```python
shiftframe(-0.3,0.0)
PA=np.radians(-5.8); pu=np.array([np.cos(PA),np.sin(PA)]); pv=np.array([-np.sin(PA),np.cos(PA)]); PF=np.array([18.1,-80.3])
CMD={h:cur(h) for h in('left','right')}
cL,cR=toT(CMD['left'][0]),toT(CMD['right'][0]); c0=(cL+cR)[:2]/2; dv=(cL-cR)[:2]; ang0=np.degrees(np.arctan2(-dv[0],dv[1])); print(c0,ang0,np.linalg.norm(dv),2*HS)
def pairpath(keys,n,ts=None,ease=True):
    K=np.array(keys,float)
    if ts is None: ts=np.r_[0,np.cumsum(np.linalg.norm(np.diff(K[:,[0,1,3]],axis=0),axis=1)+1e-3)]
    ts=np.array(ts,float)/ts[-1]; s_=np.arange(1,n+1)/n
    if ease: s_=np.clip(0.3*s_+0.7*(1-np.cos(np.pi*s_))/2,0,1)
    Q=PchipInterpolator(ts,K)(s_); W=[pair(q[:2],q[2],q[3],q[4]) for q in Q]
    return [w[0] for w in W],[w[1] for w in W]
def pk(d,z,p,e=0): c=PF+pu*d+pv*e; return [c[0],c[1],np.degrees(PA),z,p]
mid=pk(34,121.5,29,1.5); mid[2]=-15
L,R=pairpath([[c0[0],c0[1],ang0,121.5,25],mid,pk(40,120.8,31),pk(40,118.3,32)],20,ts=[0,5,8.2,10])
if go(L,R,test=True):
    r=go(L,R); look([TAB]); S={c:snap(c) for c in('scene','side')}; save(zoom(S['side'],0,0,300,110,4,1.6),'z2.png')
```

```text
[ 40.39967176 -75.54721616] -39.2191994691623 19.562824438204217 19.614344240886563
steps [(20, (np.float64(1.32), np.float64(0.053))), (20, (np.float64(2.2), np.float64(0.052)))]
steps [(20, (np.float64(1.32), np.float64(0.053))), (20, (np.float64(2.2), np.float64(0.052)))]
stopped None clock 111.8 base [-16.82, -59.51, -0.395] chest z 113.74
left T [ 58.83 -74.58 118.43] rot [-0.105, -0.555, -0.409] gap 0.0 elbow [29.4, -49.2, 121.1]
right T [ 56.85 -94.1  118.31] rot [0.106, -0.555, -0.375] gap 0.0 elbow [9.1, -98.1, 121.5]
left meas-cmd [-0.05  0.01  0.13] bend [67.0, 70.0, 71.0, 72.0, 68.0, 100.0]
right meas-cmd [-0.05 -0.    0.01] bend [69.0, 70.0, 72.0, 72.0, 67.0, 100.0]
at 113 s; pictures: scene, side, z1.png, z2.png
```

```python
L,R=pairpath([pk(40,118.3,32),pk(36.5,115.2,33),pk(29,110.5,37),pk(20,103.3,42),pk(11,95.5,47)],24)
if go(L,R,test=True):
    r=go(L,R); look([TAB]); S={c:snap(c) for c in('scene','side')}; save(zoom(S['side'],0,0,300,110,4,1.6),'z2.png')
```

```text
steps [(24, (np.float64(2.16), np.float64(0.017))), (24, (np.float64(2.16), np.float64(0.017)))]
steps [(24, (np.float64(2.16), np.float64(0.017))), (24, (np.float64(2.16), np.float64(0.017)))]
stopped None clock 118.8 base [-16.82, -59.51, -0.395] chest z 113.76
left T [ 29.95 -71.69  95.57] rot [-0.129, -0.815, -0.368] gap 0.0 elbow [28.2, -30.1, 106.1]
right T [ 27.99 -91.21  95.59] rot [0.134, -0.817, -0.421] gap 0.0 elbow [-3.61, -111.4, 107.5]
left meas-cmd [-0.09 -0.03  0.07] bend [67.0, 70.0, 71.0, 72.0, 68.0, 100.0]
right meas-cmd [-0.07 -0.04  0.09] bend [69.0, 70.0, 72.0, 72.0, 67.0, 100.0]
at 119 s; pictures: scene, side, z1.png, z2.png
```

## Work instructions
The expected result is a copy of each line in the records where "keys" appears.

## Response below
def pairpath(keys,n,ts=None,ease=True):
    K=np.array(keys,float)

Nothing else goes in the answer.